Vivimos en la era del pollo.
A mi marido le encanta. A mi niño le encanta. Como padre tanto hijo. También soy la persona que lo prepara todas las noches para la cena. El problema no es el pájaro en sí, es la monotonía. Semana tras semana el mismo limón de siempre, el mismo ajo de siempre. Tal vez una pizca de pimentón ahumado si el niño está de humor para cooperar.
Me canso.
Tú también puedes. Por eso busco agresivamente nuevos sabores. Si encuentro una especia extraña o un alimento básico olvidado en la despensa, lo pruebo primero con pollo. Esta semana fueron los albaricoques.
Estaba investigando recetas antiguas. Buscando ideas para mí. También para un amigo que me envió un mensaje de texto hace cinco segundos preguntando “¿qué hay para cenar?”. Encontré esto de pollo glaseado con albaricoque. Sonó una tontería. Sonaba delicioso.
La combinación es un poco salvaje.
¿Mermelada de albaricoque? Seguro. ¿Salsa de soja? Obviamente. Vinagre de arroz, jengibre fresco, ajo. Cosas saladas estándar. ¿Pero mezclar conservas de frutas dulces con condimentos asiáticos salados para la cena? Ese no es el primer pensamiento. Generalmente no.
Es mágico.
Aquí está el flujo de trabajo. Pon el pollo en la sartén. Bórralo. Déjalo reposar mientras bates los ingredientes de la salsa en un bol. Tienes ocho minutos. Úselos. Picar cosas. Respirar. Luego voltea el pollo. Vierta la sustancia pegajosa sobre la carne.
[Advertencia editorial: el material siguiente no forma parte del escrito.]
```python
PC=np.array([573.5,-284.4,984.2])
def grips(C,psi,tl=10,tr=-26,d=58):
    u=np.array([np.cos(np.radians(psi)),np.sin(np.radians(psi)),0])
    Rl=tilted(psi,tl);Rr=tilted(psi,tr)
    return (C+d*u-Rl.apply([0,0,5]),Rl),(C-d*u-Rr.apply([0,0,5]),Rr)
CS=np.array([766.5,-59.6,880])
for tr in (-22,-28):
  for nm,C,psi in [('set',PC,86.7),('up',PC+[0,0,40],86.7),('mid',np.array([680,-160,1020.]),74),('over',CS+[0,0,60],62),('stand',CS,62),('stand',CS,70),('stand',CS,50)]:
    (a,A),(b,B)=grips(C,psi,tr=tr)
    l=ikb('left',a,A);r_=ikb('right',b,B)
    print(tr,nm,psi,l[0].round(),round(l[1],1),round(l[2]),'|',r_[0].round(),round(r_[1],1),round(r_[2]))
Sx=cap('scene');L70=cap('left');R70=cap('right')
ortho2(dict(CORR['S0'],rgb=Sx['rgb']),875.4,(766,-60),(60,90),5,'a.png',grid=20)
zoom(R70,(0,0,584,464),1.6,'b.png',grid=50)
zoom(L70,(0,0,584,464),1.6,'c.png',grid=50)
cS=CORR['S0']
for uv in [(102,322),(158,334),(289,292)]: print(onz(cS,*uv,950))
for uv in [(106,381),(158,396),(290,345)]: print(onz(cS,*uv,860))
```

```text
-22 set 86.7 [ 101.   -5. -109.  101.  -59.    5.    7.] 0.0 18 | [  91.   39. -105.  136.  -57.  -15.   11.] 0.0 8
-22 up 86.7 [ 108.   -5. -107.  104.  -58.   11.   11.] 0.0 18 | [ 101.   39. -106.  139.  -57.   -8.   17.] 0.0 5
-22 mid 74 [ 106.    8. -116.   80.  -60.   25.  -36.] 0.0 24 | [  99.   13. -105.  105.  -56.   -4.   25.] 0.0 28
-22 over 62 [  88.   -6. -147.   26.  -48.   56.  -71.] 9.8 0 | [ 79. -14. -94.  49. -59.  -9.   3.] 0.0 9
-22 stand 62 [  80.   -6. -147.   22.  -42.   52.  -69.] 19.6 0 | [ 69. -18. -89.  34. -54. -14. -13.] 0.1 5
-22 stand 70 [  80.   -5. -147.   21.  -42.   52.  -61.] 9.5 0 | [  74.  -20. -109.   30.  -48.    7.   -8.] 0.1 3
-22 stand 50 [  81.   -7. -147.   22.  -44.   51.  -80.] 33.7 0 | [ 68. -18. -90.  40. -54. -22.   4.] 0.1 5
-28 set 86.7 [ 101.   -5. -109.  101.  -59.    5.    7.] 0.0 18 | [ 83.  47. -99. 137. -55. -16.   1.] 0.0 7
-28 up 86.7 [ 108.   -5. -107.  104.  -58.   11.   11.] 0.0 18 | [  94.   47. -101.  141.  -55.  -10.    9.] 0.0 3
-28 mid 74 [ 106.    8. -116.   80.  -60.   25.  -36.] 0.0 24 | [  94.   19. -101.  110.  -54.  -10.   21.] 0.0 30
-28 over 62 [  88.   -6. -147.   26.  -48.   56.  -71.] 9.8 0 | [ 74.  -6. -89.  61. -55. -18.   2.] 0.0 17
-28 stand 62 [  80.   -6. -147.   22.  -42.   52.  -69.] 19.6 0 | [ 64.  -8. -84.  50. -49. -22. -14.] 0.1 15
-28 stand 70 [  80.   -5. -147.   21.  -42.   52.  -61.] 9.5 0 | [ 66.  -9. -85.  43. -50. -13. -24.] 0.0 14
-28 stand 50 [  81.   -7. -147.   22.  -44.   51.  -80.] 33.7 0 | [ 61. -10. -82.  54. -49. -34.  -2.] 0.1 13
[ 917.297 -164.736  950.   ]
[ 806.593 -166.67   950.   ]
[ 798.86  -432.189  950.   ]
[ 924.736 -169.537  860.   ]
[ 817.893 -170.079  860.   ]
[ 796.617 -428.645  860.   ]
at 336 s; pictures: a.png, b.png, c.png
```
Mete todo en el horno.
El calor hace el trabajo.
El azúcar de la mermelada hace que la salsa se pegue. Se espesa. Se glasea. Se convierte en algo brillante, oscuro e intensamente sabroso. Me encanta el pollo pegajoso. A veces se siente mal pero sabe bien. Siempre.
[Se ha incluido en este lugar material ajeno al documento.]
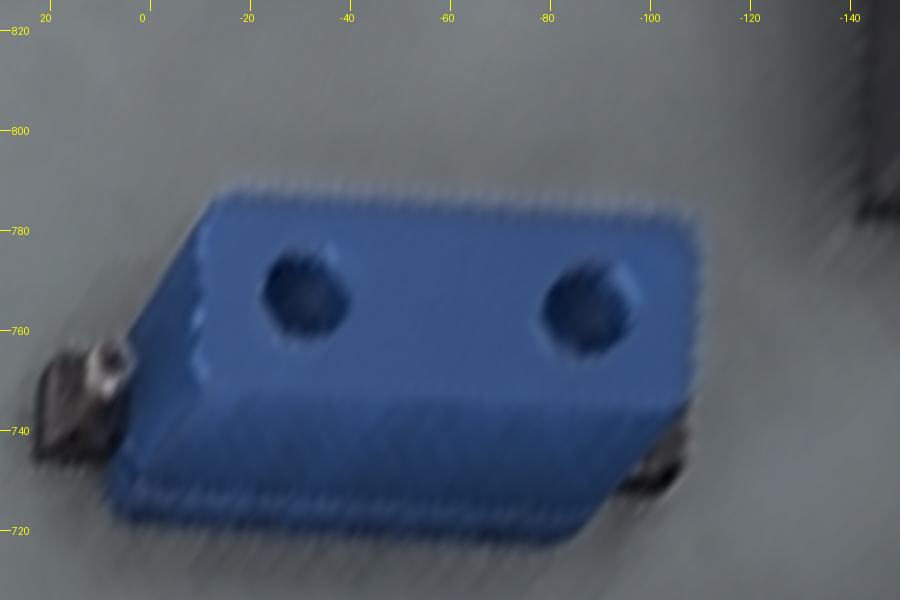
¿Es demasiado dulce? No. La soja aporta la sal. El jengibre aporta el calor. Equilibra completamente el azúcar de la fruta. Aquí hay un umami serio. La profundidad es sorprendente para una receta que se basa en conservas envasadas.
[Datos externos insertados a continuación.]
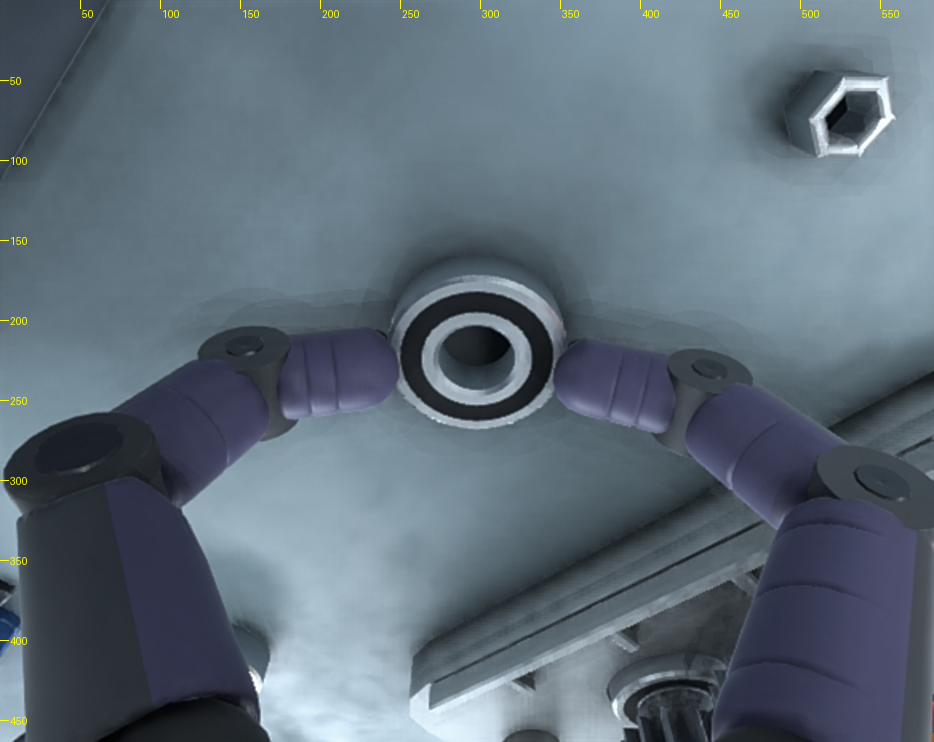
Cómelo con arroz jazmín. Los granos blancos atrapan el glaseado sobrante en la sartén. Es así de bueno. Una baguette crujiente también funciona. La quinua también funciona.
La próxima vez que mires fijamente los muslos de pollo crudo y sientas que el miedo se apodera de ti por la falta de inspiración, recuerda el frasco de albaricoque. Ábrelo. Haz un desastre. Come algo diferente.